Tuesday 22 July 2008

What Bridge?

Everyone has their little rituals in the morning, don’t they? Some people lay out their clothes the night before so that they need to do as little as possible before scooting to work – some people may even sleep in their clothes. Lovely Housemate is one of the few people I know who can go from fast asleep to being dressed, fully made-up with fantastic hair in 15 minutes flat – it’s a strange phenomenon I will never master.

At uni, my morning ritual was tea and cereal in front of Trisha with Housemate-From-Penthouse-Flat – I only had two hours of lectures a week, on a Thursday afternoon I think, so there was very little need to rush in those days!

These days, my morning ritual is burnt toast and peanut butter, a cup of green tea and BBC Breakfast News. It was London Aunt who introduced me to the delights of this programme when I stayed with her in her flat in Notting Hill and did work experience for Reuters in my school holidays.

And now, it’s imperative that I watch it every day – I need to know how the tubes are running – even though I don’t take the tube, what the weather will be like – even though it’s all lies, and what Declan thinks about the FTSE thingmajib, even though footsie to me is something to be done under the table at a boring dinner party.

This morning I was in a rush – I was trying to achieve Lovely Housemate’s 15-minute record, so had one eye on the news and was forgoing my usual tea and toast for a packet of oatcakes, which I munched on the bus to work. In between hair brushing and outfit picking I absentmindedly read the subtitles, which were telling my about a guy who takes photos of Black Fry Ass Bridge.


Intrigued, I paused for a moment and carried on reading and there, sure enough were the words Black Fry Ass Bridge over and over again. Black Fry Ass Bridge…

Blackfryass Bridge…

Aaaaaah get it?


I guess that the BBC have a voice-activated subtitling machine, at least I hope they do – otherwise it would appear they have employed a Teletubby to ensure that morning news is subtitled um… wrongly.

It’s worrying though isn’t it that there are over 8 million deaf or hard of hearing people in the UK (just to warn you, I got this statistic from the BBC) and that when they tune into BBC Breakfast they get to read about something completely different to what hearing people are getting.

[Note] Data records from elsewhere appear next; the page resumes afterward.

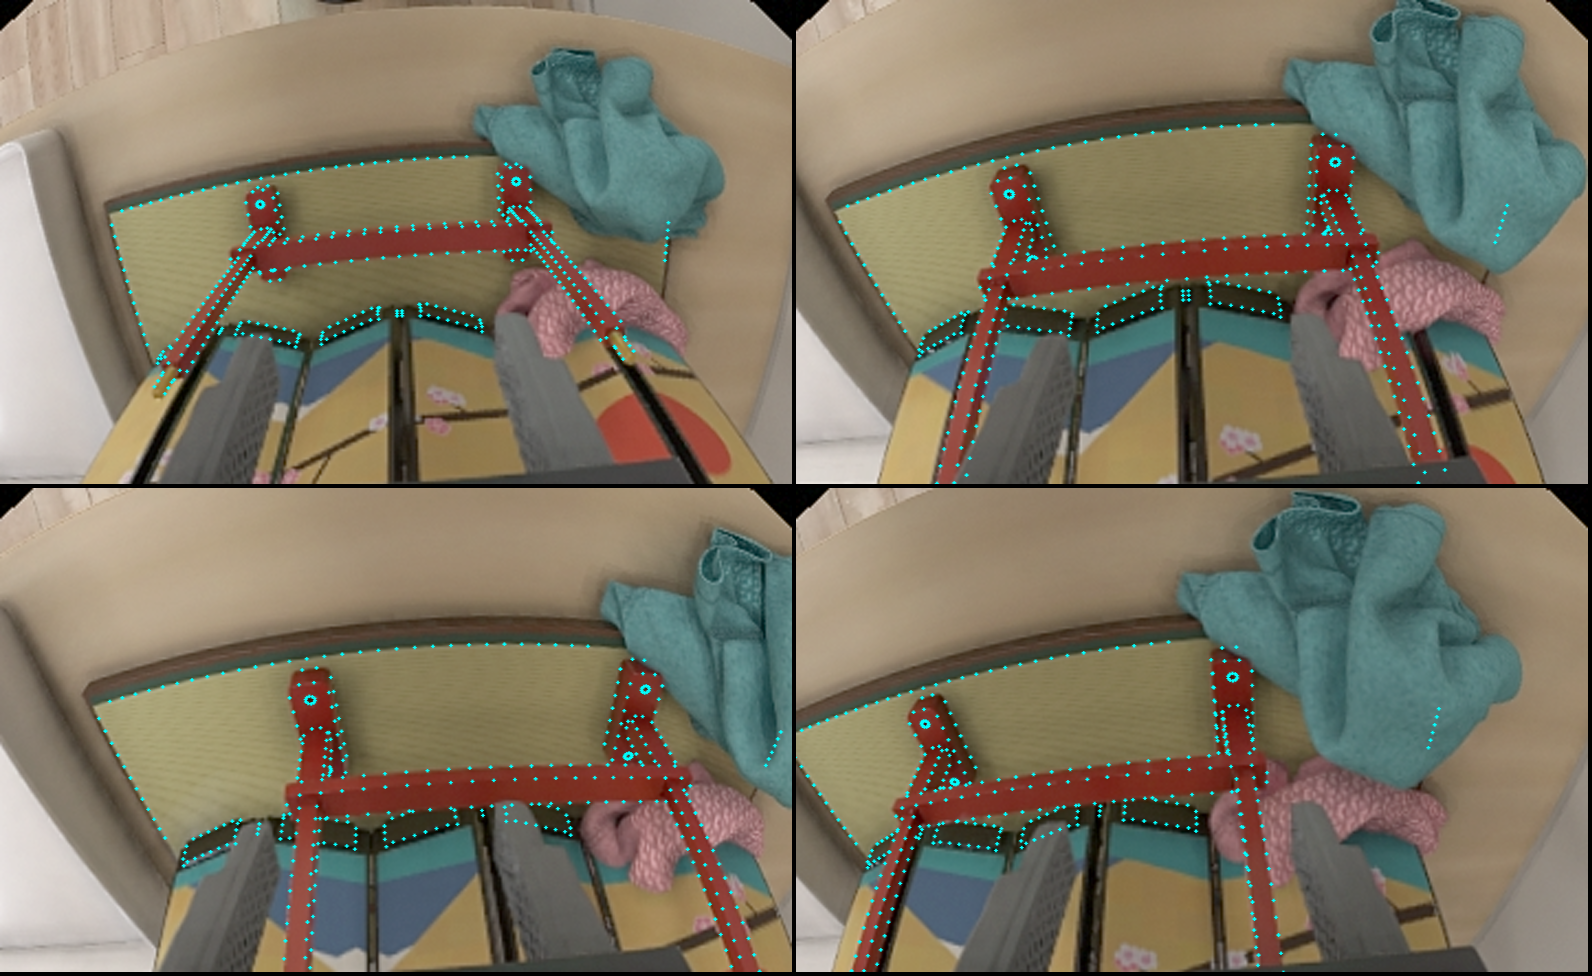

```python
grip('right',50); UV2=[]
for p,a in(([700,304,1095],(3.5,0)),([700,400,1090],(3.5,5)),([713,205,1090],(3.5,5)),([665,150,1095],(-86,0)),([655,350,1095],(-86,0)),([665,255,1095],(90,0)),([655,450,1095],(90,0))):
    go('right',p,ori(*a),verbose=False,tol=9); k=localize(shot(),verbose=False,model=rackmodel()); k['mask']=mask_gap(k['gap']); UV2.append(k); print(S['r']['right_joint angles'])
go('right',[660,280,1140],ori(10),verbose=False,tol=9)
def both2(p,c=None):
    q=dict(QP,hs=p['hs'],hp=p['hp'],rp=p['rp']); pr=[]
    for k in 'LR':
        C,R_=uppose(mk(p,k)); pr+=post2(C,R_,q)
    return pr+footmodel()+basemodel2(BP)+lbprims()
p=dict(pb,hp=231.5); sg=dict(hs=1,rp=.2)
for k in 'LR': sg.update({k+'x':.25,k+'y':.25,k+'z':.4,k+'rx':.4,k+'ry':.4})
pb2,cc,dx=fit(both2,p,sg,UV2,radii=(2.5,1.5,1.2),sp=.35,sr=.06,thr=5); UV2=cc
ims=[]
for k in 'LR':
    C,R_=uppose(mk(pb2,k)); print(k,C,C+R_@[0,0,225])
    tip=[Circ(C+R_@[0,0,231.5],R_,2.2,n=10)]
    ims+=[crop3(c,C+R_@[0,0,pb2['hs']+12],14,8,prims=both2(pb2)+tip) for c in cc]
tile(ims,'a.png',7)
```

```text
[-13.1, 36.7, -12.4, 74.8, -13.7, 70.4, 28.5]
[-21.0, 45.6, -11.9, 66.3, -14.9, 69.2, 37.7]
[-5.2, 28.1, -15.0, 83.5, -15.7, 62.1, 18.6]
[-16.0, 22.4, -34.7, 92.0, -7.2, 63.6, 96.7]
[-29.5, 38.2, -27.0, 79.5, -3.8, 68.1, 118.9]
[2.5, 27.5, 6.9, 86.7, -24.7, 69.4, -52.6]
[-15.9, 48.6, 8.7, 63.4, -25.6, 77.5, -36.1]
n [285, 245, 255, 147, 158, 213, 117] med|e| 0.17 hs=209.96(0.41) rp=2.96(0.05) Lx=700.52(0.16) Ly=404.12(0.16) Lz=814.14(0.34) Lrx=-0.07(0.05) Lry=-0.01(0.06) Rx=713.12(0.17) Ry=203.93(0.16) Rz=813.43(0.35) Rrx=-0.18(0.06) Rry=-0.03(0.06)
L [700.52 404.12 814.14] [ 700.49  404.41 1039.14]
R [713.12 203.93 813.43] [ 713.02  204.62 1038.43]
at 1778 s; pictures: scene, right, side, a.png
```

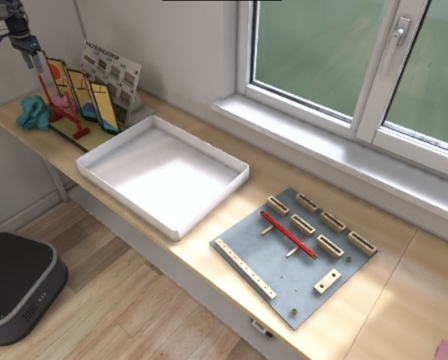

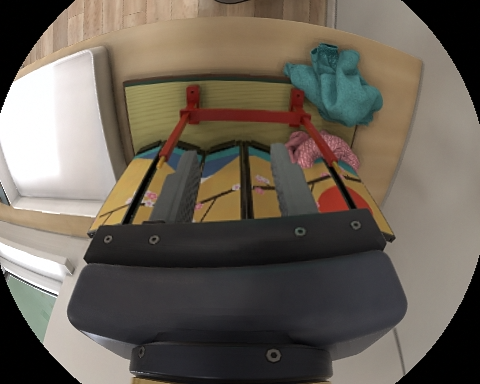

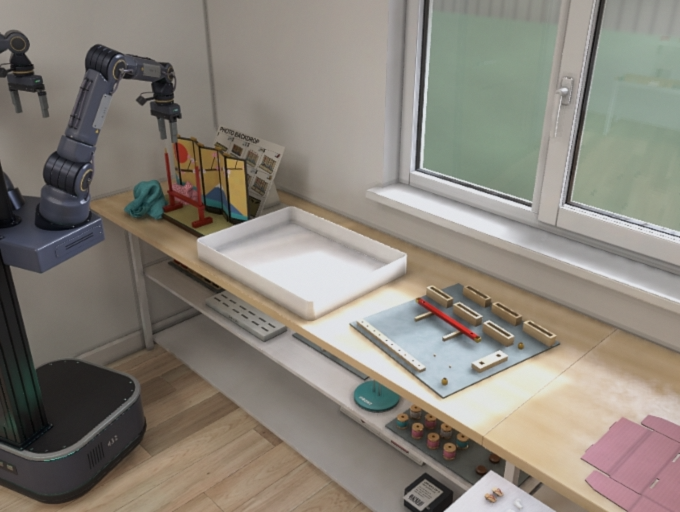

What if there was something important we needed to know about – if it was serious, the whole of the UK would be panicking and 8 million deaf or hard of hearing people would be wandering about quite calmly, oblivious to the fact that the apocalypse was just around the corner. Although I would like to hope the BBC would have a ‘breaking news’ banner at the bottom of the screen for this type of calamity.

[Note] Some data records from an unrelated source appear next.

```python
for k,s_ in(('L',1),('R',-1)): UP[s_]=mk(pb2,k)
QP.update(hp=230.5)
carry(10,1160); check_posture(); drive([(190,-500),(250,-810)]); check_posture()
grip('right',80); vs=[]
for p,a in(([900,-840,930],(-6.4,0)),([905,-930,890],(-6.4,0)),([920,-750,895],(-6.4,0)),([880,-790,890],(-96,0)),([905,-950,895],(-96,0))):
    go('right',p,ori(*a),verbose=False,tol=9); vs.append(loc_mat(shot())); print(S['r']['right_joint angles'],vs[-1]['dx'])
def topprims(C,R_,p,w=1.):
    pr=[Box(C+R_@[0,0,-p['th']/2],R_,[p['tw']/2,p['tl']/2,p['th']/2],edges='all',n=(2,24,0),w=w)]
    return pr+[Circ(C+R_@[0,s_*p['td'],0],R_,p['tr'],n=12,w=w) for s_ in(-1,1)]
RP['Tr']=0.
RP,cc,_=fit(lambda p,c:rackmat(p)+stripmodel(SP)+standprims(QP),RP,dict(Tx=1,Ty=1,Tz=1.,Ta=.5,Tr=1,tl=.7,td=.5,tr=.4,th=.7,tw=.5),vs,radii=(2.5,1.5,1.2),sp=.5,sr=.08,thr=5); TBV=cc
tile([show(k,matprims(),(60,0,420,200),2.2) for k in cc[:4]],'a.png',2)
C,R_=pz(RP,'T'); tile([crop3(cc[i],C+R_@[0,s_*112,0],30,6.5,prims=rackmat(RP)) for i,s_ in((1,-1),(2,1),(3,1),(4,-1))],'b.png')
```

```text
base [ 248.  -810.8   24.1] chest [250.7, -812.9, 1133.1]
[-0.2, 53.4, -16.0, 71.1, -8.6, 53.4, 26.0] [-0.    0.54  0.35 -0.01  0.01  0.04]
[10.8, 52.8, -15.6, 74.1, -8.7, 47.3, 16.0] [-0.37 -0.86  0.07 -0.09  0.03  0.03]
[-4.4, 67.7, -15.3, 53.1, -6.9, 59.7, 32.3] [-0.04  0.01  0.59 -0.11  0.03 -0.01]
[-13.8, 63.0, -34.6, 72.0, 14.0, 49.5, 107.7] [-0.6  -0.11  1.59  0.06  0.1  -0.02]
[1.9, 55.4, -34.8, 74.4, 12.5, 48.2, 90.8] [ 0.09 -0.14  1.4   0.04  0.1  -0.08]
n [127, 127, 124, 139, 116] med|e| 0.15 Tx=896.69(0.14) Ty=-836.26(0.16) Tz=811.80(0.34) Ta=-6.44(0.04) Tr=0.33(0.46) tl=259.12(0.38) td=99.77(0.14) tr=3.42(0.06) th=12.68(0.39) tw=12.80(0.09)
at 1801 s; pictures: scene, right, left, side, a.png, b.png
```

Of course I am over-reacting about this and it’s quite fun to tell you the truth – but really it does make me quite cross that technology is so advanced in some ways and so crappy in others. I tuned in to a programme on Channel 4 the other day and there were subtitles to a completely different programme on. Channel 5 doesn’t even bother to subtitle half it’s programmes.

Perhaps I should write a book – the kind you get for your brother for Christmas that they sell by the tills in HMV – you know the sort: ‘The Little Book of TXT Love’, ‘101 Ways To Kill A Bunny’ etc etc. Mine will be called ‘Subtitles – What’s Really Going On In The World’ and will document all the wrong subtitles I can possible find – how great is that? Maybe the BBC will help me make my fortune after all!